Cuándo ir al médico y qué pedirle en la analítica
Si llevas meses notando algo de lo que hemos descrito —niebla mental que no se va, libido apagada, cansancio que no responde a dormir más, cambios de humor que no reconoces como tuyos— el primer paso no es comprar nada. Es pedir una analítica hormonal completa, y no la que el médico de cabecera pide por defecto cuando le dices que estás "cansado".
Lo mínimo que deberías pedir: testosterona total y libre, SHBG (la proteína que determina cuánta testosterona está realmente disponible para el cuerpo), LH y FSH (las hormonas que regulan la producción desde el cerebro), prolactina y estradiol. Con esos seis valores, un endocrino con criterio puede distinguir entre una andropausia real, un problema de tiroides disfrazado de cansancio, o simplemente un patrón de sueño y estrés que se puede corregir sin necesidad de ningún tratamiento hormonal.

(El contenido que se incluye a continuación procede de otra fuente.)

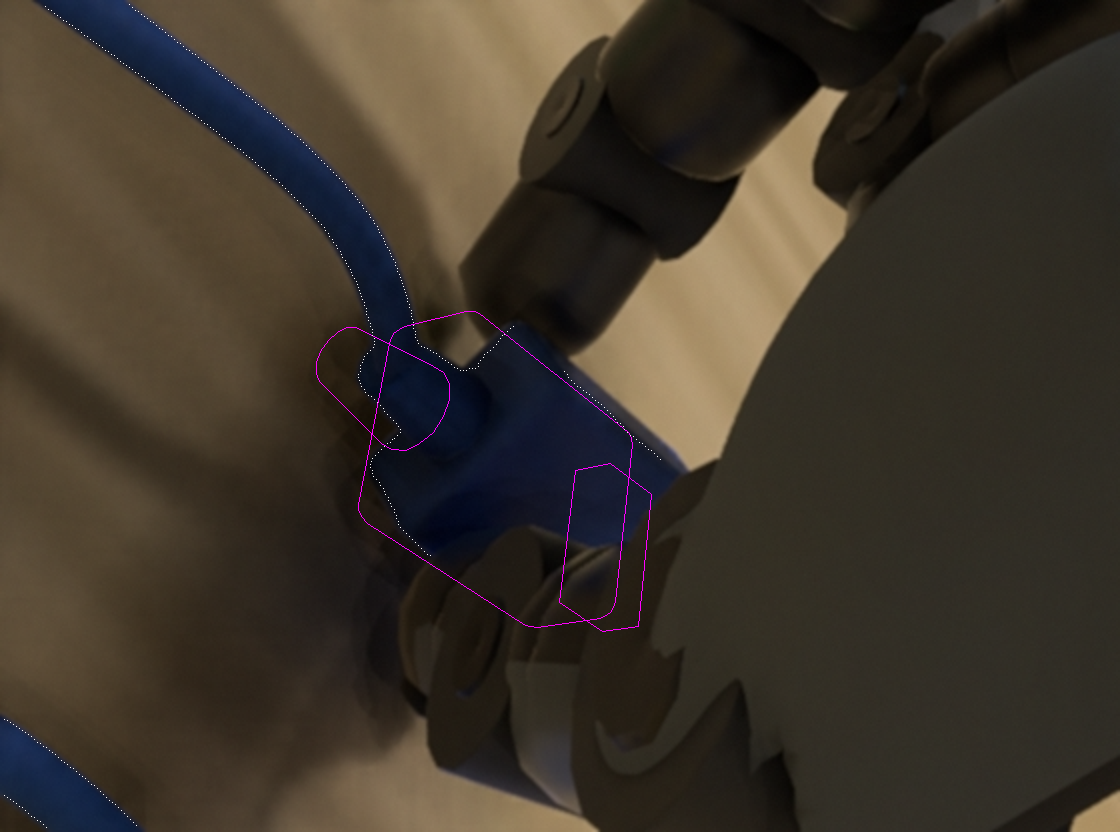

Y aquí va la parte que no vas a leer en ningún anuncio: la andropausia no se cura, porque no es una enfermedad. Es una etapa biológica que se gestiona, igual que se gestiona el sueño, la alimentación o el entrenamiento. Cuanto antes la nombres por lo que es —y dejes de explicártela como "cosas de la edad" o "estrés del trabajo"— antes podrás actuar sobre la parte que sí depende de ti. Que, dicho sea de paso, es bastante más de lo que la mayoría cree antes de mirar los números de frente.